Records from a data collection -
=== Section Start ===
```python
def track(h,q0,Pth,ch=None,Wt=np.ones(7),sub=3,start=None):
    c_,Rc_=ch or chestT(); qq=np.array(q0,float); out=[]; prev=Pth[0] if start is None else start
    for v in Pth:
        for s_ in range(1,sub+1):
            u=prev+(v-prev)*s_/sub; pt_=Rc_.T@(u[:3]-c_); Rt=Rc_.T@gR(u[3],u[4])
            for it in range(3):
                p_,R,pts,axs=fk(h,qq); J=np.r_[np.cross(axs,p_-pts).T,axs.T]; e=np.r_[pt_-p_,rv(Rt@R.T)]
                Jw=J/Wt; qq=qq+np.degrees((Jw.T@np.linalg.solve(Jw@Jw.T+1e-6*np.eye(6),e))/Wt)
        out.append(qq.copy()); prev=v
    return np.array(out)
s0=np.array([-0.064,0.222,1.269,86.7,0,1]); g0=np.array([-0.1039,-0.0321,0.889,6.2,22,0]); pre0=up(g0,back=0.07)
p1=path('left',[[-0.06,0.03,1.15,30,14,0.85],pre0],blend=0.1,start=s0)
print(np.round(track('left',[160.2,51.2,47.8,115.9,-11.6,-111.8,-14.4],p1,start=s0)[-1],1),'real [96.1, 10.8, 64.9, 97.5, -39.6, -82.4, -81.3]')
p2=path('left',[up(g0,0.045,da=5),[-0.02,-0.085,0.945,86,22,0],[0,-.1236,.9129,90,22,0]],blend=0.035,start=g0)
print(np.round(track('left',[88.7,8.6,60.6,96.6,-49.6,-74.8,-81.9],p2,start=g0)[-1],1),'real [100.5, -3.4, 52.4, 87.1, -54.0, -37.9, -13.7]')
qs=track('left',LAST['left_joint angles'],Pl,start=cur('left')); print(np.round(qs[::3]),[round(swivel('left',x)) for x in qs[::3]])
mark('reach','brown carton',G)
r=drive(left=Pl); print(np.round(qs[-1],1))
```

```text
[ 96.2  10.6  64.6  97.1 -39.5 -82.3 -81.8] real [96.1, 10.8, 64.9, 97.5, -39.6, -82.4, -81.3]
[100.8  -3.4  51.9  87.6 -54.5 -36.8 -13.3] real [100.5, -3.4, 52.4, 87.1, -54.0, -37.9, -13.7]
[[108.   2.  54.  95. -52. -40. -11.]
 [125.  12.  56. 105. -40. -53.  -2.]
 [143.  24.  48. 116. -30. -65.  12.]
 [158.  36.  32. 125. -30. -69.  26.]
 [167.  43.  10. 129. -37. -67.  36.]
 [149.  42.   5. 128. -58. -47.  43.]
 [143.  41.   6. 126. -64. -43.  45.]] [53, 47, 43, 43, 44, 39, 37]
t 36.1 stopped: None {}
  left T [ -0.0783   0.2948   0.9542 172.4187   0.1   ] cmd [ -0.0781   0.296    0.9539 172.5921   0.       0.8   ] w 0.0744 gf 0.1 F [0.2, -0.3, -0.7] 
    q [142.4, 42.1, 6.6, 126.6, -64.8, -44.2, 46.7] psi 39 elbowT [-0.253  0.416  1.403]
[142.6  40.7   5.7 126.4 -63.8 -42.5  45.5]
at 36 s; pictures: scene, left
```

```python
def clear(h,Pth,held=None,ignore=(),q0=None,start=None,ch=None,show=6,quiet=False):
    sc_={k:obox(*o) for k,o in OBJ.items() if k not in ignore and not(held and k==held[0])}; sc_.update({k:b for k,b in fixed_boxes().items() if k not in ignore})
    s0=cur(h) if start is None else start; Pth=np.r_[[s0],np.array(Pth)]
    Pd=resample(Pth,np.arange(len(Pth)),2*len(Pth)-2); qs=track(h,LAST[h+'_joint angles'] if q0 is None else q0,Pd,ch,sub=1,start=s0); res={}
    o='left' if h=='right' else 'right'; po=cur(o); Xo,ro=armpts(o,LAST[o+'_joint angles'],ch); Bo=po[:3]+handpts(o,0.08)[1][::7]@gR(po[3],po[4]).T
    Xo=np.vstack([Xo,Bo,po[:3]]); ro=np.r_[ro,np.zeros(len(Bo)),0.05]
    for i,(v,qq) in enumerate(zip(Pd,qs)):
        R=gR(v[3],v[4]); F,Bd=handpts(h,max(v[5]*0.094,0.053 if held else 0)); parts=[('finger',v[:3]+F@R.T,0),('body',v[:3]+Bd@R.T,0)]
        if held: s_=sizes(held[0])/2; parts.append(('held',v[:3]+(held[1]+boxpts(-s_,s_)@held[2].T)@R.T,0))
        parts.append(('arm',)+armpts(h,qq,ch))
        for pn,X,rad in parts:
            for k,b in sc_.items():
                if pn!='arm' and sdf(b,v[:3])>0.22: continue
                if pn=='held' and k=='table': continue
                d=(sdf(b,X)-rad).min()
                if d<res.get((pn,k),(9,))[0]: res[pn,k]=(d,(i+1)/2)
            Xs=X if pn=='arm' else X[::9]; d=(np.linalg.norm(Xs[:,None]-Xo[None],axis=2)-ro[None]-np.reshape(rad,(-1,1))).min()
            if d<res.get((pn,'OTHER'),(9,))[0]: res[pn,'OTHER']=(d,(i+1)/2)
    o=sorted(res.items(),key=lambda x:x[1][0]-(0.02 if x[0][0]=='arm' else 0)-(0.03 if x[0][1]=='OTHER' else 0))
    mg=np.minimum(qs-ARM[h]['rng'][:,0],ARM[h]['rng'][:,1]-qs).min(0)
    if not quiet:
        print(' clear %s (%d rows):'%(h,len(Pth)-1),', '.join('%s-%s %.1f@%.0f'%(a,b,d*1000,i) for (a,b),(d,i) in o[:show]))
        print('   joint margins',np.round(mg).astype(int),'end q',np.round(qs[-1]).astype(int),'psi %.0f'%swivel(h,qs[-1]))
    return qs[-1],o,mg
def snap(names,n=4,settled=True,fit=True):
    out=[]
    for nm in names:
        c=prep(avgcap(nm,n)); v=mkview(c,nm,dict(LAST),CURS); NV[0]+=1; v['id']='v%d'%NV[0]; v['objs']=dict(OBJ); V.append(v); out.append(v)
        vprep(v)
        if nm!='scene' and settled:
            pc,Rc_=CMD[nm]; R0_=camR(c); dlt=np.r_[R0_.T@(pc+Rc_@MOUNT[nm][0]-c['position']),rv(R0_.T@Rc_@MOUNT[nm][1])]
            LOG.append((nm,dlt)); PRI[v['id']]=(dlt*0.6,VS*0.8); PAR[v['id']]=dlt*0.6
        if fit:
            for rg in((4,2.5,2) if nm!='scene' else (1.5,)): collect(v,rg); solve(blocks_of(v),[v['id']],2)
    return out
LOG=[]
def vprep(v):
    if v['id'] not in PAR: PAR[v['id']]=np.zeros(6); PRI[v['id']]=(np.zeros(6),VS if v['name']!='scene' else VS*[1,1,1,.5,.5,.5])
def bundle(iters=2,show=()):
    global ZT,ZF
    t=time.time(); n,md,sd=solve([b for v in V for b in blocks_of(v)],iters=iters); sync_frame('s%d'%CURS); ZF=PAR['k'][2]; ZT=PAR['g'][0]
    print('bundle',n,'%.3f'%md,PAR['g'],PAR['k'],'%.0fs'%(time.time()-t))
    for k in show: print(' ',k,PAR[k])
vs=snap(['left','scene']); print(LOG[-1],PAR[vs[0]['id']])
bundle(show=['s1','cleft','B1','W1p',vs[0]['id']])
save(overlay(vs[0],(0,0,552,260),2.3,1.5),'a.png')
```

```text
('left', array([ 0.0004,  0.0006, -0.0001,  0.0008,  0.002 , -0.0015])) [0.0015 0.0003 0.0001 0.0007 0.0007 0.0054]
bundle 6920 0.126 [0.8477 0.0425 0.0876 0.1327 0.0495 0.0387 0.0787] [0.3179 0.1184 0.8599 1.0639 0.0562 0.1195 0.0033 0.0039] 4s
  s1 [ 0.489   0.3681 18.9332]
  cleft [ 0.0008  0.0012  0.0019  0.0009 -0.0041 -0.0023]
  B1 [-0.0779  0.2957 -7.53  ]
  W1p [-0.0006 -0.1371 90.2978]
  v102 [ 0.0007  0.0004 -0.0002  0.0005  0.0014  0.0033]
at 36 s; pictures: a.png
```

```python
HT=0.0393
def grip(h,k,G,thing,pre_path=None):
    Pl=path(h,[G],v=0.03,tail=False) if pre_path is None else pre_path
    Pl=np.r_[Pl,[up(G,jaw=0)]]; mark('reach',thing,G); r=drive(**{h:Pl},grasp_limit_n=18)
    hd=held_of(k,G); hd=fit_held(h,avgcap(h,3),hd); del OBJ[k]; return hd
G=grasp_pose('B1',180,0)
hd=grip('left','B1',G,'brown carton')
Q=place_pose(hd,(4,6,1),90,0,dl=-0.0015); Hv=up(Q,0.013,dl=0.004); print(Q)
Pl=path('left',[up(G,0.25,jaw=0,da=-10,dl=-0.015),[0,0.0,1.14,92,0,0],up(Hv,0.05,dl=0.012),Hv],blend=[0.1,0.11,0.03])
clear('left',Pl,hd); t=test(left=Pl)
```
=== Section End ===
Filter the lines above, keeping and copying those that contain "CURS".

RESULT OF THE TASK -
        c=prep(avgcap(nm,n)); v=mkview(c,nm,dict(LAST),CURS); NV[0]+=1; v['id']='v%d'%NV[0]; v['objs']=dict(OBJ); V.append(v); out.append(v)
    t=time.time(); n,md,sd=solve([b for v in V for b in blocks_of(v)],iters=iters); sync_frame('s%d'%CURS); ZF=PAR['k'][2]; ZT=PAR['g'][0]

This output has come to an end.